Both Patrick and Brutkiewicz say it took about a year to be able to tell the bones apart. “The more you learn, the more fun it becomes because you’re not overwhelmed when you look in the box,” Brutkiewicz says. “You know what 90 percent of the things are.”
“A lot of it is pattern recognition,” Patrick says.
That said, there are always mysteries. Always new finds too. One day in May, Brutkiewicz found a molar from a marten, a weasel-like mammal that now are found in the far-northern United States, Canada and Alaska.
“I knew it was a carnivore of some kind and I knew roughly the size of the animal,” she said. “We have a huge reference collection of every Indiana animal that there is, so I compared it and matched it up.”

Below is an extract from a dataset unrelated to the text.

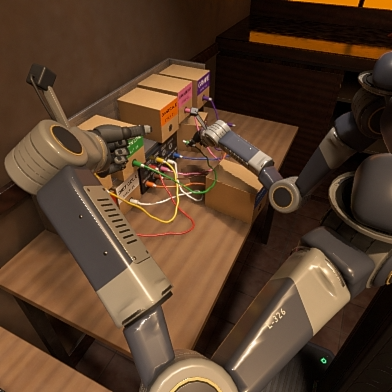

“I look at it like every box is a puzzle,” Brutkiewicz says. “There are going to be some obvious ones and then there are going to be some tough ones.”
Whatever the situation, both say they enjoy working in the lab and learning more about how Indiana has evolved over the ages.
“I think this is a beautiful lab,” Patrick says. “I love this room and being able to sit and look out over the canal.”
“And look at our surroundings,” Brutkiewicz says. “We have this petrified chunk of wood here with a geode inclusion. We have this Bryozoa fossil. There’s always this neat stuff that’s interesting to learn about that we never would have seen or known about otherwise. It’s always fun.”